Isso significa dizer que uma autuação tributária não está limitada pelo artigo 1º, § 1º da Lei 9.873/99. A bem da verdade, a ausência de previsão de incidência da prescrição intercorrente para infrações tributárias, no âmbito do processo administrativo fiscal (regido pelo Decreto 70.235/77), levou o Superior Tribunal de Justiça a concluir pela inaplicabilidade da prescrição intercorrente para o processo administrativo de lançamento e imposição de multa tributários (vide REsp nº 1.113.959/RJ, acórdão publicado em 11/3/2010).

Diante de tal posição do Superior Tribunal de Justiça, nasceu nova controvérsia relacionada ao processo administrativo fiscal de crédito não tributário, mas igualmente regido pelo Decreto 70.235/77 (artigo 7º, inciso III), como é o caso das infrações aduaneiras. Estariam elas, uma vez que os parâmetros processuais de sua apuração se encontram submetidos ao Decreto 70.235/77, livres da prescrição intercorrente — como ocorre com as autuações tributárias?

Foi esta interpretação defendida pela União — Fazenda Pública nos autos do Recursos Especiais Repetitivos nº 2147578 e 2147583, em cujos acórdãos foi fixada a tese do Tema Repetitivo 1293, com a seguinte redação:

“1. Incide a prescrição intercorrente prevista no art. 1º, § 1º, da Lei 9.873/1999 quando paralisado o processo administrativo de apuração de infrações aduaneiras, de natureza não tributária, por mais de 3 anos.

2. A natureza jurídica do crédito correspondente à sanção pela infração à legislação aduaneira é de direito administrativo (não tributário) se a norma infringida visa primordialmente ao controle do trânsito internacional de mercadorias ou à regularidade do serviço aduaneiro, ainda que, reflexamente, possa colaborar para a fiscalização do recolhimento dos tributos incidentes sobre a operação.

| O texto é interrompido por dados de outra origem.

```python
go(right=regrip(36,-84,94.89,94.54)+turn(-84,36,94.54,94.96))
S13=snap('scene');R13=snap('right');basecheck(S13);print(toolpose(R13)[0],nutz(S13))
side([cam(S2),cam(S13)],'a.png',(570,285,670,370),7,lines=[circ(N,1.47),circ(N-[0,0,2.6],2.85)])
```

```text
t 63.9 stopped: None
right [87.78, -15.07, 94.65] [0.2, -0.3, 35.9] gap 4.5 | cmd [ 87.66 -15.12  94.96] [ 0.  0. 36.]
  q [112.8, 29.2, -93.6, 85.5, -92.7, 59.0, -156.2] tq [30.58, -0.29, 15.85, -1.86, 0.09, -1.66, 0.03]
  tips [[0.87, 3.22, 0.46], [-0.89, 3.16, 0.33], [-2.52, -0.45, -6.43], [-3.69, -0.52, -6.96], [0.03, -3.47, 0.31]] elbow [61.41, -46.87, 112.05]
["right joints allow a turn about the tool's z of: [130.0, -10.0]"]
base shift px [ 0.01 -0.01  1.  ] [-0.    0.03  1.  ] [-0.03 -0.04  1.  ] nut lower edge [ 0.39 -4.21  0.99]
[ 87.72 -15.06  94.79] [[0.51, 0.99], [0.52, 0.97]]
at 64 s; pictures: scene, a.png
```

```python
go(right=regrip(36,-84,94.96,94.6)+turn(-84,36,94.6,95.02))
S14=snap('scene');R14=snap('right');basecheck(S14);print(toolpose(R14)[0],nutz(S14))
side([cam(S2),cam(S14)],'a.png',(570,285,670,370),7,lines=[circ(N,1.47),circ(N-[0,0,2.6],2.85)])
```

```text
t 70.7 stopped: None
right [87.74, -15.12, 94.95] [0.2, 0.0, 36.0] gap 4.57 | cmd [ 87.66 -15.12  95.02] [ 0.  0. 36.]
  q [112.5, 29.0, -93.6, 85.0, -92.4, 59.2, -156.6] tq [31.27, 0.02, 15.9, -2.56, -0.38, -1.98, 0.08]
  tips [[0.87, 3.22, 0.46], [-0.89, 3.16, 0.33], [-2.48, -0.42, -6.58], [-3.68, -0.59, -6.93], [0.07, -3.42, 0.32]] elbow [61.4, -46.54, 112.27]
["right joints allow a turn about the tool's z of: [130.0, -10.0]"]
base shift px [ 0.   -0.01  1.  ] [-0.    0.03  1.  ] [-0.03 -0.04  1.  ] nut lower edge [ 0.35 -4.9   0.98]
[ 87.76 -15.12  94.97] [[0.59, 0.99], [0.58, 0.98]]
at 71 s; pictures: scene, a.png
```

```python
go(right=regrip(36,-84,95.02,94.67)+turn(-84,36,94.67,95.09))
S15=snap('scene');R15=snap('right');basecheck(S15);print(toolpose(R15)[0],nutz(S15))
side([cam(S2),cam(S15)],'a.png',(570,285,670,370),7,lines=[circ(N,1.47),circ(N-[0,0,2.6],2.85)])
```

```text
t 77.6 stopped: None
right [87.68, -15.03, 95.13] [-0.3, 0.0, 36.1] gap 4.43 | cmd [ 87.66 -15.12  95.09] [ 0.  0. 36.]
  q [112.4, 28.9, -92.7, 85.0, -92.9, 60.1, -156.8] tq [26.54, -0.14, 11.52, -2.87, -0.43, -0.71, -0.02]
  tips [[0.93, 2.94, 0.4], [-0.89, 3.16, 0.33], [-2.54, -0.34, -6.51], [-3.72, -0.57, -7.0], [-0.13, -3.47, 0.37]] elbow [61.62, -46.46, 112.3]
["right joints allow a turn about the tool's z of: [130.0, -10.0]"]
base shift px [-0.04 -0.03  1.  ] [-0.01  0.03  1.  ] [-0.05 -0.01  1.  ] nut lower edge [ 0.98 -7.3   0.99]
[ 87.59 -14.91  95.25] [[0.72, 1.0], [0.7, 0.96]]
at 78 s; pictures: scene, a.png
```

3. Não incidirá o art. 1º, § 1º, da Lei 9.873/99 apenas se a obrigação descumprida, embora inserida em ambiente aduaneiro, destinar-se direta e imediatamente à arrecadação ou à fiscalização dos tributos incidentes sobre o negócio jurídico realizado.”

Acertadamente e por unanimidade, o Superior Tribunal de Justiça adotou como critério de definição de aplicação do artigo 1º, § 1º da Lei 9.873/99 a natureza jurídica (de caráter material) da norma infringida. De forma que, havendo o descumprimento de obrigação aduaneira (não tributária), estará submetido à prescrição intercorrente o processo administrativo tendente a apurá-lo, ainda que desta infração surjam obrigações tributárias (consequência reflexa da autuação).

O Superior Tribunal de Justiça colocou um aparente fim à importante controvérsia que ainda assombrava sobretudo empresas brasileiras importadoras e exportadoras (tradings). A nosso sentir, de modo a confirmar a correta tendência que o Tribunal já seguia, de adotar a natureza da infração — cujo descumprimento é apurado no processo administrativo — como o vetor de definição sobre a aplicação ou não da prescrição intercorrente da Lei 9.873/99.